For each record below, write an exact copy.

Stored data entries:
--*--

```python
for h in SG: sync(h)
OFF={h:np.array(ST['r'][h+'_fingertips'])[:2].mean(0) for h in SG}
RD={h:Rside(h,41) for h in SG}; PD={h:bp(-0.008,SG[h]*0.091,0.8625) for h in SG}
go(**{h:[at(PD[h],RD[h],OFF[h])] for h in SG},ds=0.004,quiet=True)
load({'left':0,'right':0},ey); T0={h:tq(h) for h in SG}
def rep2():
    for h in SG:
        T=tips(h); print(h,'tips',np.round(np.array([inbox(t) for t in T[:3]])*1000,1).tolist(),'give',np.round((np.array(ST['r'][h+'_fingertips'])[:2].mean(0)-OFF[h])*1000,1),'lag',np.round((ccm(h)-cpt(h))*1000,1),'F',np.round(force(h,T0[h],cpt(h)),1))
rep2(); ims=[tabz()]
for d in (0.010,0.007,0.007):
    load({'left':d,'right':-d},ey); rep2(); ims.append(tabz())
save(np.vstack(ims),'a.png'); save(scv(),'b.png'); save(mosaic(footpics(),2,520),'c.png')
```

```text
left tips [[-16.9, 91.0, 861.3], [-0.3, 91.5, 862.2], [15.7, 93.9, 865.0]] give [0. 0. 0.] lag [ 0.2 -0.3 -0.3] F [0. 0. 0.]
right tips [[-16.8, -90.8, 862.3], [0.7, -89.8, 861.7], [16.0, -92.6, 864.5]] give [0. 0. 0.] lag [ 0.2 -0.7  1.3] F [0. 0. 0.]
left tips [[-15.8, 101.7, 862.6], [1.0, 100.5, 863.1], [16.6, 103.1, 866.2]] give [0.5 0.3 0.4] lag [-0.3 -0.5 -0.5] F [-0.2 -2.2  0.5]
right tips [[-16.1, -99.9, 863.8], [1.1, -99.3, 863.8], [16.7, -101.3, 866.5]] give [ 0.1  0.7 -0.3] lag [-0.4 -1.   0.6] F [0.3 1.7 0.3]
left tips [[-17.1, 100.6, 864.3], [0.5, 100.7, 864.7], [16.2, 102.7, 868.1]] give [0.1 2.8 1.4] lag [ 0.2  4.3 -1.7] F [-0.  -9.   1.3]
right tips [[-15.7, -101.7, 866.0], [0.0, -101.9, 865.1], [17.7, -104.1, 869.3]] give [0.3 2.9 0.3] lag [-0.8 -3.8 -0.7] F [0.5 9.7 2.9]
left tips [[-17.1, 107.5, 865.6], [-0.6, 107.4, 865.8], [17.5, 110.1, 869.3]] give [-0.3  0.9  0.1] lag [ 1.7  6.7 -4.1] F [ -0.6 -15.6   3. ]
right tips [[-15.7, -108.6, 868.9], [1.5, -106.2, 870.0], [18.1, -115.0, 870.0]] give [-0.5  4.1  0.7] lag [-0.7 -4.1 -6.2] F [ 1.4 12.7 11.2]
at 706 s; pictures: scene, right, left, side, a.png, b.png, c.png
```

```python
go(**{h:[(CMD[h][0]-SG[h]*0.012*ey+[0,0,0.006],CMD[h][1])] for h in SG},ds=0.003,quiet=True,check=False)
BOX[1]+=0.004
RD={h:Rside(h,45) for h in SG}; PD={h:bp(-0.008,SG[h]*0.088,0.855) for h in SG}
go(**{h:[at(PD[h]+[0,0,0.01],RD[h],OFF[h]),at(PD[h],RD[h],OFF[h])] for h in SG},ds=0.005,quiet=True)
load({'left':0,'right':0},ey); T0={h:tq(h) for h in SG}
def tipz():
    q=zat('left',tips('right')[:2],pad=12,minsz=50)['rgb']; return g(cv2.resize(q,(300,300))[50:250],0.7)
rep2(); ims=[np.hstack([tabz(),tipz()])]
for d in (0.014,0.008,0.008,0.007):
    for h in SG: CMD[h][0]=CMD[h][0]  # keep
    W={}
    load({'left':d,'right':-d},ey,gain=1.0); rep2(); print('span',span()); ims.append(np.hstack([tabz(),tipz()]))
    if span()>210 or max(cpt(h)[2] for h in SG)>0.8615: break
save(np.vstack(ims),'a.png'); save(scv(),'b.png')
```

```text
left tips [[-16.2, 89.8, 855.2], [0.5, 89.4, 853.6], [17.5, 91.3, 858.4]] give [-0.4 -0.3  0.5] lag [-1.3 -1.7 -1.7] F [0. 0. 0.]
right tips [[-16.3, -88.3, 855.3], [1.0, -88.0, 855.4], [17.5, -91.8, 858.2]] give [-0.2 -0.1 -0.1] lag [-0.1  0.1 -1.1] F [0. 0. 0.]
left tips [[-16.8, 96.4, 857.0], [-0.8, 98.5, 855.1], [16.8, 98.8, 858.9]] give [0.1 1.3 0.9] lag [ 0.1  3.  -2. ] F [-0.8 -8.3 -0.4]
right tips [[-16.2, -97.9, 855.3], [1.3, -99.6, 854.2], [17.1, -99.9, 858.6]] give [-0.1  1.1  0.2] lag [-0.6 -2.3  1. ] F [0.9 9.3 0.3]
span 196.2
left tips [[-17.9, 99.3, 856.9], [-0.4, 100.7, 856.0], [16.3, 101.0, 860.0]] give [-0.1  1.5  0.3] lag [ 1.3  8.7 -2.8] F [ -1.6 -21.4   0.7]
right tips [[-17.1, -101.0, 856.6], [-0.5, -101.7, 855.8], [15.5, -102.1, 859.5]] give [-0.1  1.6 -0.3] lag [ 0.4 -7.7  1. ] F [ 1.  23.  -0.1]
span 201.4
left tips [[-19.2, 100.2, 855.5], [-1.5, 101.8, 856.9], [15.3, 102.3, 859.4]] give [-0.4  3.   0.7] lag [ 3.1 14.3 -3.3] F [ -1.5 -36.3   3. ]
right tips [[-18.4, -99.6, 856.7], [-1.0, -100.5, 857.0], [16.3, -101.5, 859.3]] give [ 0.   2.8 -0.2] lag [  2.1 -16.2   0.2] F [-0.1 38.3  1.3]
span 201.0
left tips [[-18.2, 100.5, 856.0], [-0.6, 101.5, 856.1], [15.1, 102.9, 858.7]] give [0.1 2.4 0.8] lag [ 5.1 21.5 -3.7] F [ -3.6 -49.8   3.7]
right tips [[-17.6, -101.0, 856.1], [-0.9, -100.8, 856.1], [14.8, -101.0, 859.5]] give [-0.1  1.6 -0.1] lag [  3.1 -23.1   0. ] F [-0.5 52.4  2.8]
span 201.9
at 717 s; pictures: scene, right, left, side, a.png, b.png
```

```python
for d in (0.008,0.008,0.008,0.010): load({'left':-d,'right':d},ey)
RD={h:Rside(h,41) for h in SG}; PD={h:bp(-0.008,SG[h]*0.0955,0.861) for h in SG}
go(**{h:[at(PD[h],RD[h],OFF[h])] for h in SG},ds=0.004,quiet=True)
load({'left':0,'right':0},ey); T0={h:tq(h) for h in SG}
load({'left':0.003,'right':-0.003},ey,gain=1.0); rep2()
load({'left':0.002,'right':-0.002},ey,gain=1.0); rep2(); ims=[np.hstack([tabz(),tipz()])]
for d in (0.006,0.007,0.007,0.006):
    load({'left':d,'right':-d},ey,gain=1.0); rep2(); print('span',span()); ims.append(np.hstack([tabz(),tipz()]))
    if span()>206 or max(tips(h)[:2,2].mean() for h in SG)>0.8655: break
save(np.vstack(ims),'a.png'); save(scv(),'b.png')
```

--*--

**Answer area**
```python
for h in SG: sync(h)
OFF={h:np.array(ST['r'][h+'_fingertips'])[:2].mean(0) for h in SG}
RD={h:Rside(h,41) for h in SG}; PD={h:bp(-0.008,SG[h]*0.091,0.8625) for h in SG}
go(**{h:[at(PD[h],RD[h],OFF[h])] for h in SG},ds=0.004,quiet=True)
load({'left':0,'right':0},ey); T0={h:tq(h) for h in SG}
def rep2():
    for h in SG:
        T=tips(h); print(h,'tips',np.round(np.array([inbox(t) for t in T[:3]])*1000,1).tolist(),'give',np.round((np.array(ST['r'][h+'_fingertips'])[:2].mean(0)-OFF[h])*1000,1),'lag',np.round((ccm(h)-cpt(h))*1000,1),'F',np.round(force(h,T0[h],cpt(h)),1))
rep2(); ims=[tabz()]
for d in (0.010,0.007,0.007):
    load({'left':d,'right':-d},ey); rep2(); ims.append(tabz())
save(np.vstack(ims),'a.png'); save(scv(),'b.png'); save(mosaic(footpics(),2,520),'c.png')
```

```text
left tips [[-16.9, 91.0, 861.3], [-0.3, 91.5, 862.2], [15.7, 93.9, 865.0]] give [0. 0. 0.] lag [ 0.2 -0.3 -0.3] F [0. 0. 0.]
right tips [[-16.8, -90.8, 862.3], [0.7, -89.8, 861.7], [16.0, -92.6, 864.5]] give [0. 0. 0.] lag [ 0.2 -0.7  1.3] F [0. 0. 0.]
left tips [[-15.8, 101.7, 862.6], [1.0, 100.5, 863.1], [16.6, 103.1, 866.2]] give [0.5 0.3 0.4] lag [-0.3 -0.5 -0.5] F [-0.2 -2.2  0.5]
right tips [[-16.1, -99.9, 863.8], [1.1, -99.3, 863.8], [16.7, -101.3, 866.5]] give [ 0.1  0.7 -0.3] lag [-0.4 -1.   0.6] F [0.3 1.7 0.3]
left tips [[-17.1, 100.6, 864.3], [0.5, 100.7, 864.7], [16.2, 102.7, 868.1]] give [0.1 2.8 1.4] lag [ 0.2  4.3 -1.7] F [-0.  -9.   1.3]
right tips [[-15.7, -101.7, 866.0], [0.0, -101.9, 865.1], [17.7, -104.1, 869.3]] give [0.3 2.9 0.3] lag [-0.8 -3.8 -0.7] F [0.5 9.7 2.9]
left tips [[-17.1, 107.5, 865.6], [-0.6, 107.4, 865.8], [17.5, 110.1, 869.3]] give [-0.3  0.9  0.1] lag [ 1.7  6.7 -4.1] F [ -0.6 -15.6   3. ]
right tips [[-15.7, -108.6, 868.9], [1.5, -106.2, 870.0], [18.1, -115.0, 870.0]] give [-0.5  4.1  0.7] lag [-0.7 -4.1 -6.2] F [ 1.4 12.7 11.2]
at 706 s; pictures: scene, right, left, side, a.png, b.png, c.png
```

```python
go(**{h:[(CMD[h][0]-SG[h]*0.012*ey+[0,0,0.006],CMD[h][1])] for h in SG},ds=0.003,quiet=True,check=False)
BOX[1]+=0.004
RD={h:Rside(h,45) for h in SG}; PD={h:bp(-0.008,SG[h]*0.088,0.855) for h in SG}
go(**{h:[at(PD[h]+[0,0,0.01],RD[h],OFF[h]),at(PD[h],RD[h],OFF[h])] for h in SG},ds=0.005,quiet=True)
load({'left':0,'right':0},ey); T0={h:tq(h) for h in SG}
def tipz():
    q=zat('left',tips('right')[:2],pad=12,minsz=50)['rgb']; return g(cv2.resize(q,(300,300))[50:250],0.7)
rep2(); ims=[np.hstack([tabz(),tipz()])]
for d in (0.014,0.008,0.008,0.007):
    for h in SG: CMD[h][0]=CMD[h][0]  # keep
    W={}
    load({'left':d,'right':-d},ey,gain=1.0); rep2(); print('span',span()); ims.append(np.hstack([tabz(),tipz()]))
    if span()>210 or max(cpt(h)[2] for h in SG)>0.8615: break
save(np.vstack(ims),'a.png'); save(scv(),'b.png')
```

```text
left tips [[-16.2, 89.8, 855.2], [0.5, 89.4, 853.6], [17.5, 91.3, 858.4]] give [-0.4 -0.3  0.5] lag [-1.3 -1.7 -1.7] F [0. 0. 0.]
right tips [[-16.3, -88.3, 855.3], [1.0, -88.0, 855.4], [17.5, -91.8, 858.2]] give [-0.2 -0.1 -0.1] lag [-0.1  0.1 -1.1] F [0. 0. 0.]
left tips [[-16.8, 96.4, 857.0], [-0.8, 98.5, 855.1], [16.8, 98.8, 858.9]] give [0.1 1.3 0.9] lag [ 0.1  3.  -2. ] F [-0.8 -8.3 -0.4]
right tips [[-16.2, -97.9, 855.3], [1.3, -99.6, 854.2], [17.1, -99.9, 858.6]] give [-0.1  1.1  0.2] lag [-0.6 -2.3  1. ] F [0.9 9.3 0.3]
span 196.2
left tips [[-17.9, 99.3, 856.9], [-0.4, 100.7, 856.0], [16.3, 101.0, 860.0]] give [-0.1  1.5  0.3] lag [ 1.3  8.7 -2.8] F [ -1.6 -21.4   0.7]
right tips [[-17.1, -101.0, 856.6], [-0.5, -101.7, 855.8], [15.5, -102.1, 859.5]] give [-0.1  1.6 -0.3] lag [ 0.4 -7.7  1. ] F [ 1.  23.  -0.1]
span 201.4
left tips [[-19.2, 100.2, 855.5], [-1.5, 101.8, 856.9], [15.3, 102.3, 859.4]] give [-0.4  3.   0.7] lag [ 3.1 14.3 -3.3] F [ -1.5 -36.3   3. ]
right tips [[-18.4, -99.6, 856.7], [-1.0, -100.5, 857.0], [16.3, -101.5, 859.3]] give [ 0.   2.8 -0.2] lag [  2.1 -16.2   0.2] F [-0.1 38.3  1.3]
span 201.0
left tips [[-18.2, 100.5, 856.0], [-0.6, 101.5, 856.1], [15.1, 102.9, 858.7]] give [0.1 2.4 0.8] lag [ 5.1 21.5 -3.7] F [ -3.6 -49.8   3.7]
right tips [[-17.6, -101.0, 856.1], [-0.9, -100.8, 856.1], [14.8, -101.0, 859.5]] give [-0.1  1.6 -0.1] lag [  3.1 -23.1   0. ] F [-0.5 52.4  2.8]
span 201.9
at 717 s; pictures: scene, right, left, side, a.png, b.png
```

```python
for d in (0.008,0.008,0.008,0.010): load({'left':-d,'right':d},ey)
RD={h:Rside(h,41) for h in SG}; PD={h:bp(-0.008,SG[h]*0.0955,0.861) for h in SG}
go(**{h:[at(PD[h],RD[h],OFF[h])] for h in SG},ds=0.004,quiet=True)
load({'left':0,'right':0},ey); T0={h:tq(h) for h in SG}
load({'left':0.003,'right':-0.003},ey,gain=1.0); rep2()
load({'left':0.002,'right':-0.002},ey,gain=1.0); rep2(); ims=[np.hstack([tabz(),tipz()])]
for d in (0.006,0.007,0.007,0.006):
    load({'left':d,'right':-d},ey,gain=1.0); rep2(); print('span',span()); ims.append(np.hstack([tabz(),tipz()]))
    if span()>206 or max(tips(h)[:2,2].mean() for h in SG)>0.8655: break
save(np.vstack(ims),'a.png'); save(scv(),'b.png')
```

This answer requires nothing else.